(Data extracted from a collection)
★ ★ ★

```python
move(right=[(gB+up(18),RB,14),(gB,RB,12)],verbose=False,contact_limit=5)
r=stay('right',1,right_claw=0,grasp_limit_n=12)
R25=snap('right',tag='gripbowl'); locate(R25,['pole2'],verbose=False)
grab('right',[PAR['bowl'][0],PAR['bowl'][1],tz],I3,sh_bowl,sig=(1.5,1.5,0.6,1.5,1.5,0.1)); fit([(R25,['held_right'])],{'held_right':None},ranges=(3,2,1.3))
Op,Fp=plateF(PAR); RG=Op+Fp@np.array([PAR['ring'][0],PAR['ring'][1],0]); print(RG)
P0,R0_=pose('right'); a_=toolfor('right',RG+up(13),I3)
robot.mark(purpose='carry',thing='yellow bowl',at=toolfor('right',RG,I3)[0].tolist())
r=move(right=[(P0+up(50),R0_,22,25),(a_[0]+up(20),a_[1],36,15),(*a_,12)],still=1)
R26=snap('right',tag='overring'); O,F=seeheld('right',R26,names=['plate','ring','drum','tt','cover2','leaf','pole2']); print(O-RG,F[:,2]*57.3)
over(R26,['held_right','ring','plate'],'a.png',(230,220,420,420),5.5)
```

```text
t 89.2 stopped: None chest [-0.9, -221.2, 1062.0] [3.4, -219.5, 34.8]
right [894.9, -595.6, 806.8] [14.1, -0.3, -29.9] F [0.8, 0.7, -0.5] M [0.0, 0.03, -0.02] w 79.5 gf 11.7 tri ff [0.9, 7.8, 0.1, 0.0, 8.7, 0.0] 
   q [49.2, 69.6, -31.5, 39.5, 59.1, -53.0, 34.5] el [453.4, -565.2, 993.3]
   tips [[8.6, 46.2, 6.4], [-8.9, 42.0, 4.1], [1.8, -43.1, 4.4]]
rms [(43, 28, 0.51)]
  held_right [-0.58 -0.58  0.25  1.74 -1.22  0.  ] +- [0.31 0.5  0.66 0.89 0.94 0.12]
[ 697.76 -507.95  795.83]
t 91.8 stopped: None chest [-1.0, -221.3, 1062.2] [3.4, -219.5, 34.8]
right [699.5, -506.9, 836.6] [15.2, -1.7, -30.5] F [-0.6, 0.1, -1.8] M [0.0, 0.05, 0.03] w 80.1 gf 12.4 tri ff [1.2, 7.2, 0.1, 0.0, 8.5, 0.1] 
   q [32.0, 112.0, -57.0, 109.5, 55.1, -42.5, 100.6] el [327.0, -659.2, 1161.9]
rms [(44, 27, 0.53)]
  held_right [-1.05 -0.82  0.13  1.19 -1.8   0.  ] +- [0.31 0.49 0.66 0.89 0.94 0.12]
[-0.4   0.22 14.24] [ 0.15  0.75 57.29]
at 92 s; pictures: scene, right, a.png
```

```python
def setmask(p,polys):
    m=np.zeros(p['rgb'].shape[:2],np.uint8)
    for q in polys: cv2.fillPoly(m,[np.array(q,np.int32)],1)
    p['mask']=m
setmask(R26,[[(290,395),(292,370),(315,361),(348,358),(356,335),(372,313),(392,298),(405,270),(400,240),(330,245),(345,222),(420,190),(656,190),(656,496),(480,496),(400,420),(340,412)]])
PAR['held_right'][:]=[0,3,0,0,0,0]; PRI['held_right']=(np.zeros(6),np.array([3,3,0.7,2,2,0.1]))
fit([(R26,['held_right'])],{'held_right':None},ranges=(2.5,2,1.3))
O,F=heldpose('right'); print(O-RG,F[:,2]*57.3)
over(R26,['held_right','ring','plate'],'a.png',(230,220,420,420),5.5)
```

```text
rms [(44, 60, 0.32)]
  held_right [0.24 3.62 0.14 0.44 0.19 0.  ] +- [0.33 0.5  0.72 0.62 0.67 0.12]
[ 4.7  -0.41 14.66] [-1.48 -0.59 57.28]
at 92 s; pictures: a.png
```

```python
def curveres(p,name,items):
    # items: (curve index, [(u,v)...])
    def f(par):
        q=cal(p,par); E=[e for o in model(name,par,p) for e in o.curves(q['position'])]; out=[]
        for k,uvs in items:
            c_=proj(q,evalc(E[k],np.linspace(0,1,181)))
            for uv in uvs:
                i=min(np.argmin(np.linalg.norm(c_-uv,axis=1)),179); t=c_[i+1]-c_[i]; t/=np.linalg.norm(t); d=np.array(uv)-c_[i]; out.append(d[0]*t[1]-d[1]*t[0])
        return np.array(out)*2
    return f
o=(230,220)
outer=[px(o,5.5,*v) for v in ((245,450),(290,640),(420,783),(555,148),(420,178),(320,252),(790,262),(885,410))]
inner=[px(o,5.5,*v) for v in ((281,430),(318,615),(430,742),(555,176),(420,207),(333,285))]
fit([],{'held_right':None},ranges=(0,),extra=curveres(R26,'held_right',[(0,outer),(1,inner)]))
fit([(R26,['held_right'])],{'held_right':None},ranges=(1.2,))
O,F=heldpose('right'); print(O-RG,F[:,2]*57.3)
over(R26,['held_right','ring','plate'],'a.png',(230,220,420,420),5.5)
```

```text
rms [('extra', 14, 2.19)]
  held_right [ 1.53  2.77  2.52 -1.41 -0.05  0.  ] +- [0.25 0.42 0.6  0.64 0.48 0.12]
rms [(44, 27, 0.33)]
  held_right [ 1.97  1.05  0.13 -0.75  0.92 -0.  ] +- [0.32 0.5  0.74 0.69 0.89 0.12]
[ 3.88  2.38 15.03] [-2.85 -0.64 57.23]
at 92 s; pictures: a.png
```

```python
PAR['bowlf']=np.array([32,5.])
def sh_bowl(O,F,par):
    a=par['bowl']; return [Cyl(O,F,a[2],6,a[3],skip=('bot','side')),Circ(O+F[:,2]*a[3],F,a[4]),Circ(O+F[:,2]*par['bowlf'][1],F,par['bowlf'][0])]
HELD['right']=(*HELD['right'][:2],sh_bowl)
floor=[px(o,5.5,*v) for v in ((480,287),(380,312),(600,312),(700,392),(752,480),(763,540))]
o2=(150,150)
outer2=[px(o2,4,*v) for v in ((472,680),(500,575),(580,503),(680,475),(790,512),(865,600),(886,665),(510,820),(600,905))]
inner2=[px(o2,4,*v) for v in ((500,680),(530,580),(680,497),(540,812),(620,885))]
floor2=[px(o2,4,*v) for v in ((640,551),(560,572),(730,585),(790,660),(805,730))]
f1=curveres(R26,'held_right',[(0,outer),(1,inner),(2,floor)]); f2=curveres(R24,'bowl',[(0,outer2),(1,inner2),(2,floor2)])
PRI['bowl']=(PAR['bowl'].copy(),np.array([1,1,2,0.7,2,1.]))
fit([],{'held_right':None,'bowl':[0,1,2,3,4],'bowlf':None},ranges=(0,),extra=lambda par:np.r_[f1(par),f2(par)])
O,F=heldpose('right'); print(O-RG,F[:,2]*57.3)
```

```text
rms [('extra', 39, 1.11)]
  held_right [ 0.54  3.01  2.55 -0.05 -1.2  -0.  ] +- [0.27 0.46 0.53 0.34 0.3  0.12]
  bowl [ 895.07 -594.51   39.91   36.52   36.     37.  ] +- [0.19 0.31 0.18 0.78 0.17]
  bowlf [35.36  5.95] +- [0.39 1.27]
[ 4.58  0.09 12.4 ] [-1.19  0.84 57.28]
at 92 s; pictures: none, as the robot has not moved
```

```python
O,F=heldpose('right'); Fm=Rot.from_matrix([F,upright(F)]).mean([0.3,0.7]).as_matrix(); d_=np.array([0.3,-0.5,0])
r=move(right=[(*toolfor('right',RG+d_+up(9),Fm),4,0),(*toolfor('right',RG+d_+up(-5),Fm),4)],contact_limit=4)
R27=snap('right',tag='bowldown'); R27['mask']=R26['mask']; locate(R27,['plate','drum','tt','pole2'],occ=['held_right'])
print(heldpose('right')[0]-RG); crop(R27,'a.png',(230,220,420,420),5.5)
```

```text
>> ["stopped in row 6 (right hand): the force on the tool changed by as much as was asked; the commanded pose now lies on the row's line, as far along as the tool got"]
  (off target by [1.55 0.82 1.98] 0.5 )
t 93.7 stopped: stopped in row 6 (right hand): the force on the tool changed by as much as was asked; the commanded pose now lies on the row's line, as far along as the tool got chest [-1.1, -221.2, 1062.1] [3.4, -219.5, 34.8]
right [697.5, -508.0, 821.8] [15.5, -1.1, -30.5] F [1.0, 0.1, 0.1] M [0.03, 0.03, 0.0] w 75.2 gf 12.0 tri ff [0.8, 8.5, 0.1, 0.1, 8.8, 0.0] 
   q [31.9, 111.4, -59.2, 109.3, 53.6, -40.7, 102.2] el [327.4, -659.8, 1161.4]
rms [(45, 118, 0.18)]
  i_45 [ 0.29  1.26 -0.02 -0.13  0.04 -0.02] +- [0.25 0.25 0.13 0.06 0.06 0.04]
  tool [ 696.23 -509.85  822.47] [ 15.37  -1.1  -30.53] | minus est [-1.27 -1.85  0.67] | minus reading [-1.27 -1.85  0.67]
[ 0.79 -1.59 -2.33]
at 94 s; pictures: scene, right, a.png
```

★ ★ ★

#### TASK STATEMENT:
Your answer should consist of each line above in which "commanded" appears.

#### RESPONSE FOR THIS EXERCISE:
>> ["stopped in row 6 (right hand): the force on the tool changed by as much as was asked; the commanded pose now lies on the row's line, as far along as the tool got"]
t 93.7 stopped: stopped in row 6 (right hand): the force on the tool changed by as much as was asked; the commanded pose now lies on the row's line, as far along as the tool got chest [-1.1, -221.2, 1062.1] [3.4, -219.5, 34.8]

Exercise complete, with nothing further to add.